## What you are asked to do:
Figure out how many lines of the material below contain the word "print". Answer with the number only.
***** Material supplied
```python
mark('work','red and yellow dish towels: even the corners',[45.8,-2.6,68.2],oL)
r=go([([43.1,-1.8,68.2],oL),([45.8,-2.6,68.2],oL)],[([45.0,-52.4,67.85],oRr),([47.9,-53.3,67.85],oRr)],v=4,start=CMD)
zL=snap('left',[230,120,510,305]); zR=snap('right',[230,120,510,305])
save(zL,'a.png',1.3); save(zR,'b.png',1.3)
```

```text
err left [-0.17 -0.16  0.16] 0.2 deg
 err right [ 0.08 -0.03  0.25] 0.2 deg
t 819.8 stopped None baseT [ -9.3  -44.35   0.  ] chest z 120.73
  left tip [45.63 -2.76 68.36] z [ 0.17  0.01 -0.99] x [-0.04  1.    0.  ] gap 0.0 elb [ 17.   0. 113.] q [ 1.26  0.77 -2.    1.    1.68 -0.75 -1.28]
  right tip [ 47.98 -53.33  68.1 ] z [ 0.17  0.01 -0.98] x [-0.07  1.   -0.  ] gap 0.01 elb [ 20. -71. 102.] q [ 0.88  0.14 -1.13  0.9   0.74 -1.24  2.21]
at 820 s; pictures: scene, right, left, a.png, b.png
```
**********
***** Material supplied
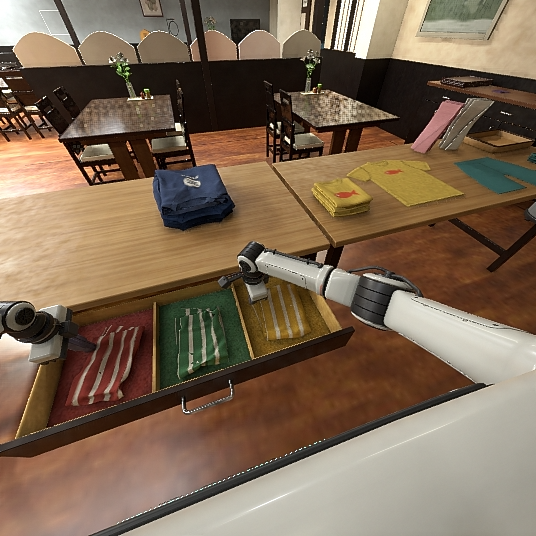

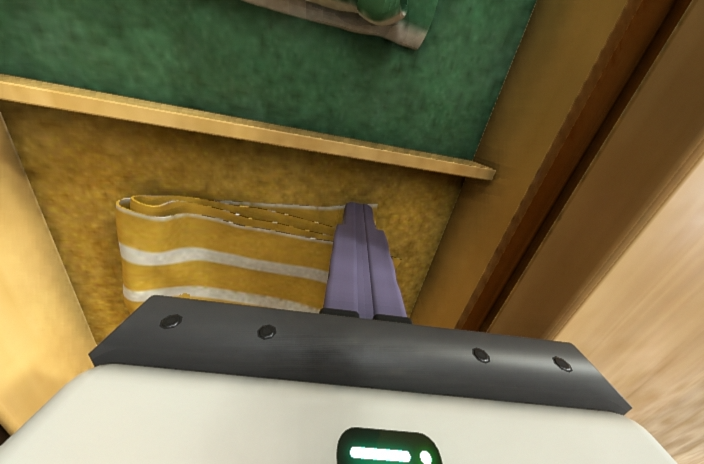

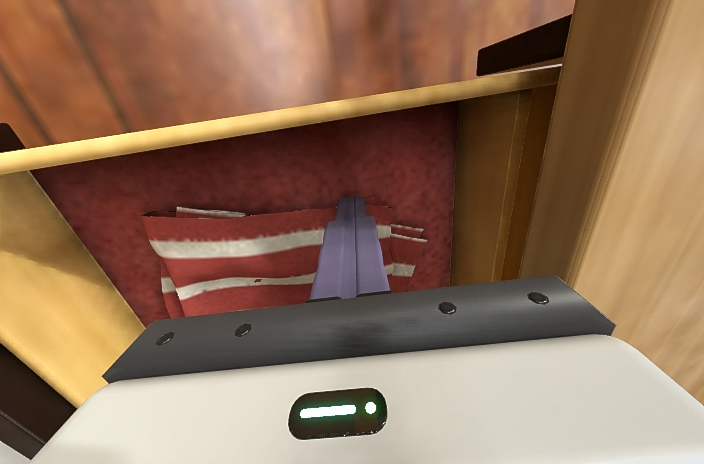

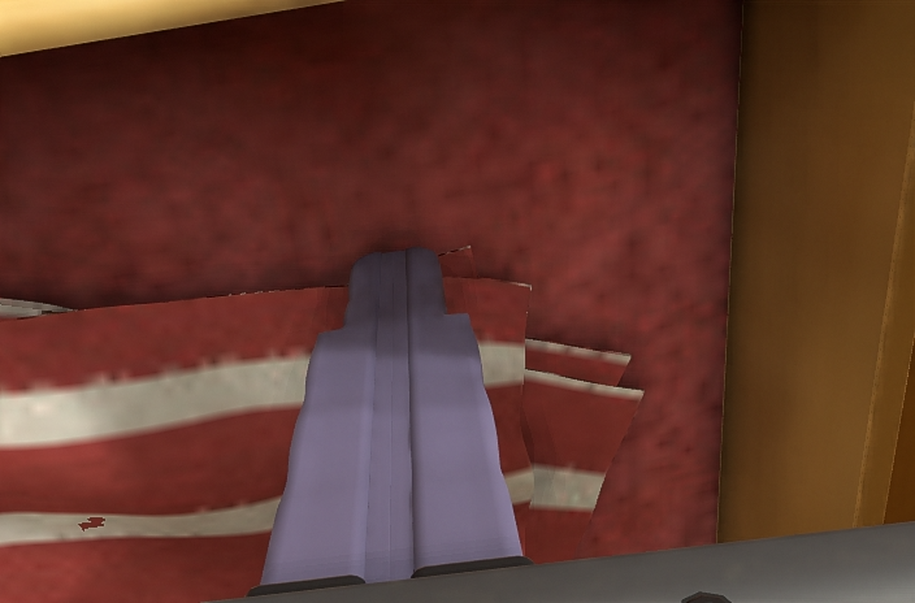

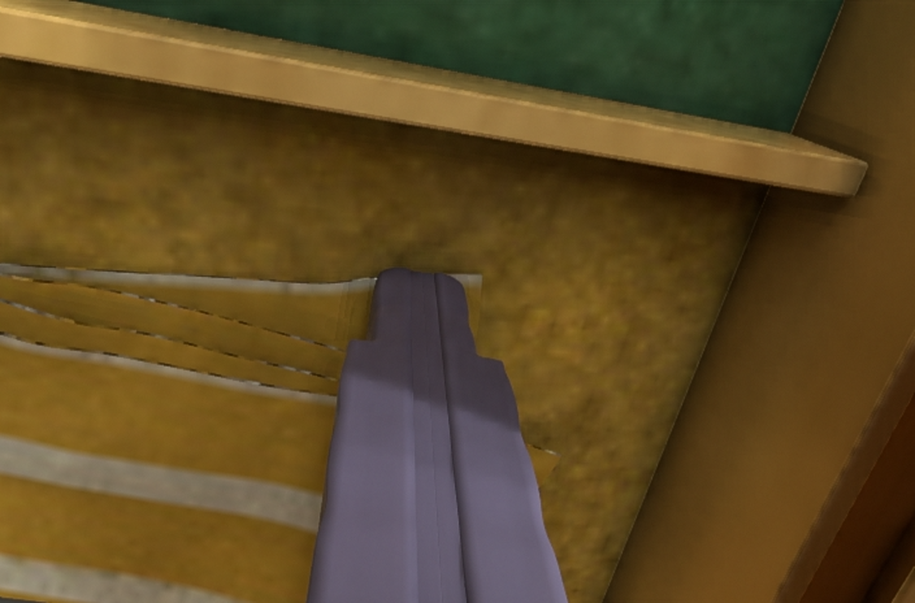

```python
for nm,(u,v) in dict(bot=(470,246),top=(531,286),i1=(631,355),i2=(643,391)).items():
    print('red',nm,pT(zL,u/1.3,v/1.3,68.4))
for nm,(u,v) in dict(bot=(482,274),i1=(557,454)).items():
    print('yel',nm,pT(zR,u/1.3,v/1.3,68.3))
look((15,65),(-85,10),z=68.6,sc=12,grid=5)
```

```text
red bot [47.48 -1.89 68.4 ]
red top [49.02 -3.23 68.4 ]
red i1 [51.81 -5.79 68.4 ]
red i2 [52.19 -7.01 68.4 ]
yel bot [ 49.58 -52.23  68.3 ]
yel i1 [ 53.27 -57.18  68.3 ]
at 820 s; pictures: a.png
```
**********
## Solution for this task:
2